5. Once the fuel is desired, the material should be chipped using a mobile chipper, the chips loaded directly into containers on the lorry and the material transported directly to the energy plant. As the chipper uses its grapple to lift the material from the windrow, it should be shaken a few times so as to make the dry foliage fall off to the highest possible extent. Leaving the foliage at the site not only contributes to maintain the nutrient and mineral balance – it also lowers the ash content of the fuel delivered, see chapter 00-02.
6. In case the chipping operation takes place during a dry season, it is crucial that the containers be covered with a tight cover. The dust from a dry dirt road may significantly increase the total ash content of the fuel in the containers if only a net is used as a cover.

The above process chain is based on the "just-in-time" concept and cannot usually be realized in full. Instead of transporting all material directly from chipping to the energy plants (5 above) it is quite common that a significant fraction of the material is instead transported to an intermediate store at a fuel terminal. The deliveries to the energy plant are then to a great extent organised from the terminal. There will also be a need for buffer storage at or near the energy plant.

Baling the brash in direct connection with the felling is an alternative to the storage in windrows (2-4 above). Typically, the bales would be produced in shapes and sizes that make them possible to handle with the same equipment as the timber is. For example: In Sweden, the bales will typically be 3 m long and approximately 50-100 cm in diameter so that they can be transported on ordinary timber trucks.

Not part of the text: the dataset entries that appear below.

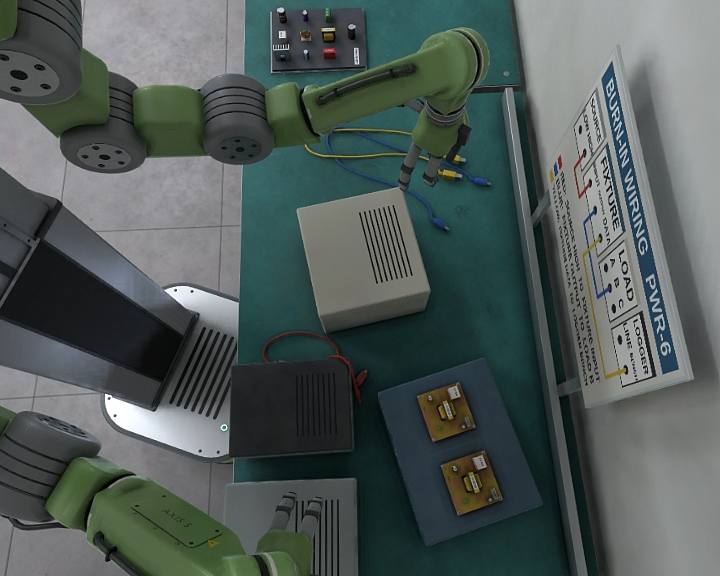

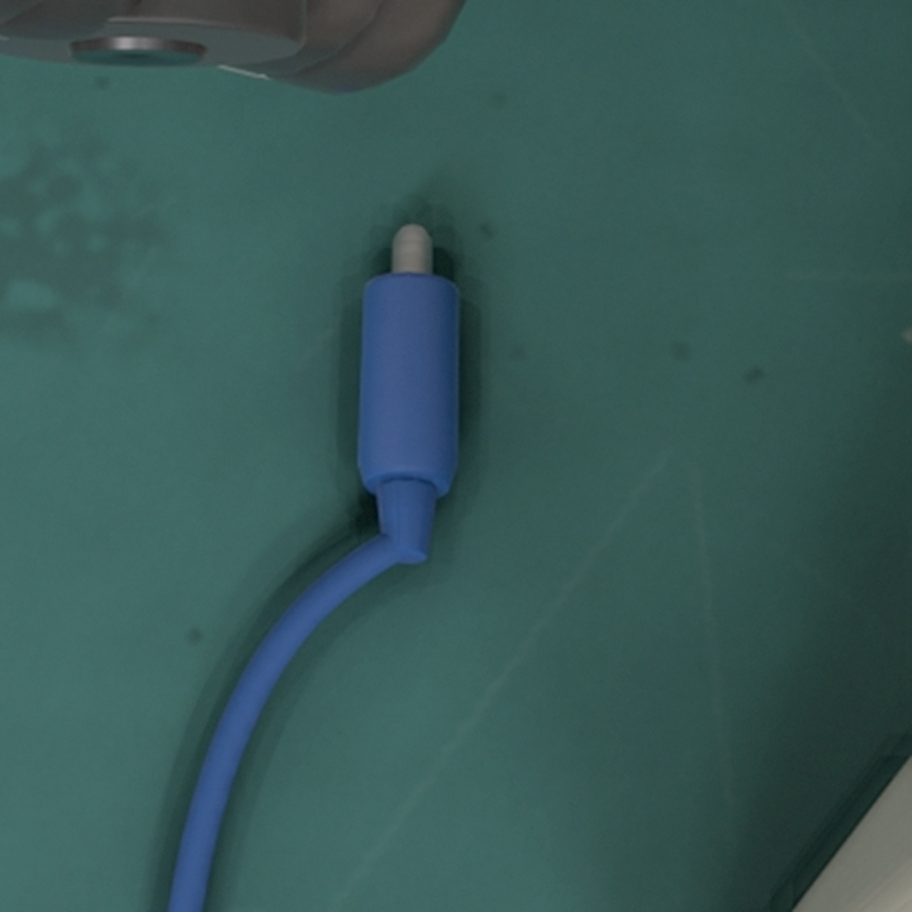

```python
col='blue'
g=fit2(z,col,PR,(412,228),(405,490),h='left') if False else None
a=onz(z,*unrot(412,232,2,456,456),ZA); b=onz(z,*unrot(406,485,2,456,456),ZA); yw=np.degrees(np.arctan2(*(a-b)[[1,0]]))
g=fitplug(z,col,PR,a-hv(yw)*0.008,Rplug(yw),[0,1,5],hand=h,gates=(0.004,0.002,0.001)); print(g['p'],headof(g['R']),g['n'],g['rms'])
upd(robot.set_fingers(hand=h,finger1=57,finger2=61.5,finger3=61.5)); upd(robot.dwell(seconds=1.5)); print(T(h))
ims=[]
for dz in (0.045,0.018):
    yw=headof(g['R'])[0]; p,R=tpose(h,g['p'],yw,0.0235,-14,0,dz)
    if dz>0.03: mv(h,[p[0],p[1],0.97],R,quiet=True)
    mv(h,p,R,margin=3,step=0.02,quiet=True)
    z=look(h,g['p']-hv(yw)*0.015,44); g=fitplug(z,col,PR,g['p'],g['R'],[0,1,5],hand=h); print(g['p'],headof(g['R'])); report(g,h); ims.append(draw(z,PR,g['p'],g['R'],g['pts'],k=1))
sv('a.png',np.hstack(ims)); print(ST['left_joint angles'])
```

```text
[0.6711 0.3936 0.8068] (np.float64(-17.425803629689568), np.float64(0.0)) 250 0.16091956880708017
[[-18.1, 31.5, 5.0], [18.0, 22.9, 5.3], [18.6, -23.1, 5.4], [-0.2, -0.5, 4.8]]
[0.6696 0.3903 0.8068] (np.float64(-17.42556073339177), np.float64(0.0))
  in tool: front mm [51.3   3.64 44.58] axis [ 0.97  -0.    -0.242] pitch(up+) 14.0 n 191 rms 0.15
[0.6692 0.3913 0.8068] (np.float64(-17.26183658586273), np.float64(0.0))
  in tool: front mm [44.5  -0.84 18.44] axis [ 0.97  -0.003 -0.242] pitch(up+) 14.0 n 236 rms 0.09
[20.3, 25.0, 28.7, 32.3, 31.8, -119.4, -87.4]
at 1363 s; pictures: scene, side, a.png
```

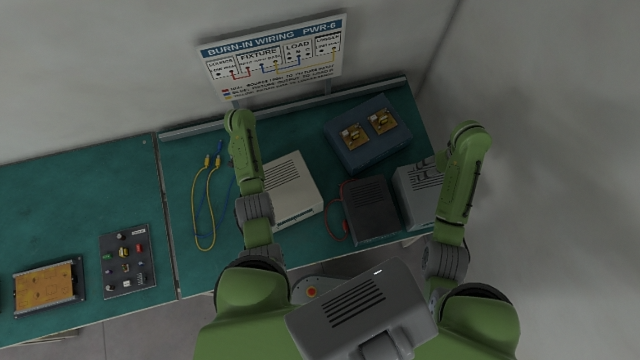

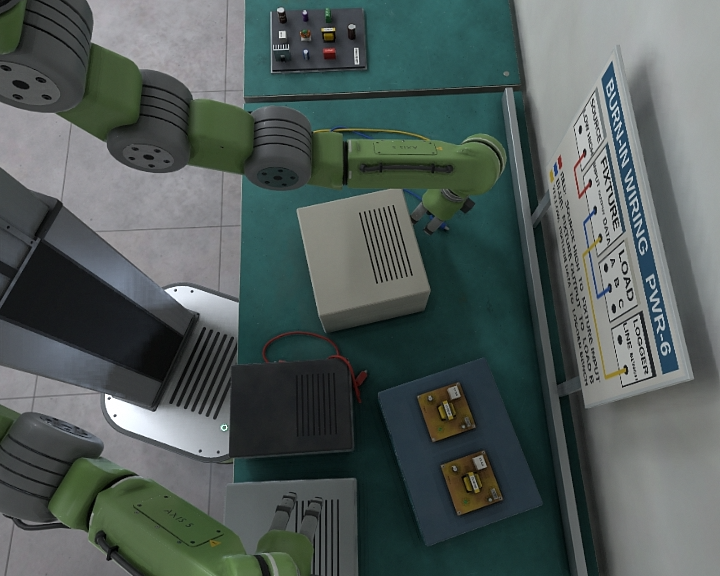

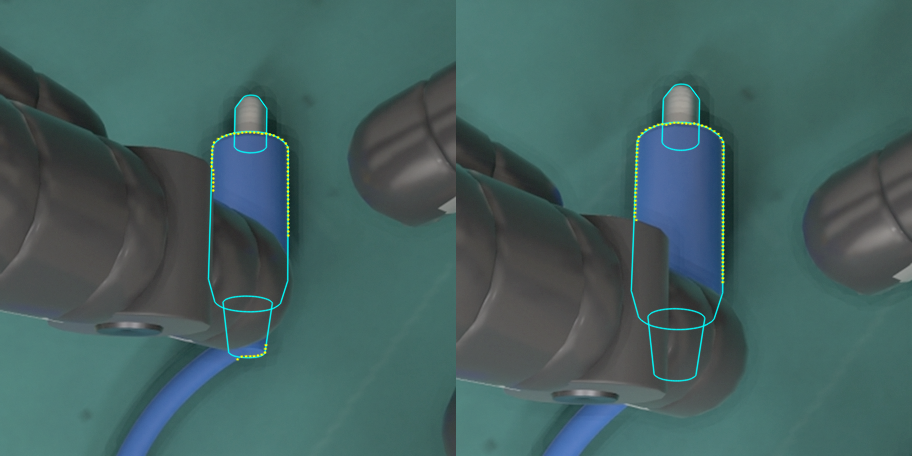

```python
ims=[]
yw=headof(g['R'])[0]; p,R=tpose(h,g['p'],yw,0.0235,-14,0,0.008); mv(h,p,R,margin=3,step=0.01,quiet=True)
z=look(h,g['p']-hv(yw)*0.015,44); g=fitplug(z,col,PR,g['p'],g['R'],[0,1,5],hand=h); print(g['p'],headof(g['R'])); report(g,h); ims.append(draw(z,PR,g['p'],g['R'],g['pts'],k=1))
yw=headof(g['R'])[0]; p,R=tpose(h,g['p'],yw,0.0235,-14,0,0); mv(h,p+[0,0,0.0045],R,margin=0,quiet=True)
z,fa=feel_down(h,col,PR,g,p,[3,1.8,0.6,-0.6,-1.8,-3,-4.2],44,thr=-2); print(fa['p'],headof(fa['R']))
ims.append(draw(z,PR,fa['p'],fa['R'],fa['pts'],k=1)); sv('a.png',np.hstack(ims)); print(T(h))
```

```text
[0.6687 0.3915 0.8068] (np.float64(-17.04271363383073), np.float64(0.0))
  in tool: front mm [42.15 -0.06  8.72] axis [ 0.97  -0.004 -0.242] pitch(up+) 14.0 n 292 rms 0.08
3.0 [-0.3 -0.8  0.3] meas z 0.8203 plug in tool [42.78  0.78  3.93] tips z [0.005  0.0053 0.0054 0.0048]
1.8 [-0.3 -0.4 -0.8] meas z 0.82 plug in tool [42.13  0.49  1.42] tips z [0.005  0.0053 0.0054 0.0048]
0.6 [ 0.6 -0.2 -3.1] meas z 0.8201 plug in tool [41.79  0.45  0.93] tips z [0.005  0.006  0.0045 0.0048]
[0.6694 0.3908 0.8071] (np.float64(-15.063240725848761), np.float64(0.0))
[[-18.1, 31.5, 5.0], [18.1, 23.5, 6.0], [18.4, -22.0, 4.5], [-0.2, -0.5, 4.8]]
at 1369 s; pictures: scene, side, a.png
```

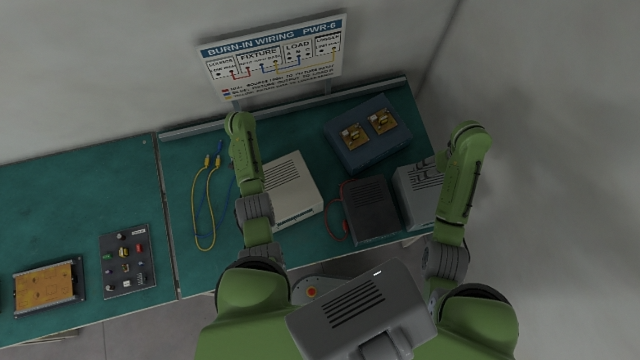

The advantage with baling is that the handling is simplified and that it improves transport economy. However, the baling machine is a specialized kind of equipment and the capital cost for the baler will increase the cost during the felling. The disadvantage is that since the bales are produced in direct connection with the felling, the material baled is “green” so that the foliage is enclosed in the bales. This increases the amount of nutrients and minerals that is withdrawn from the felling site and it also increases the ash content of the fuel.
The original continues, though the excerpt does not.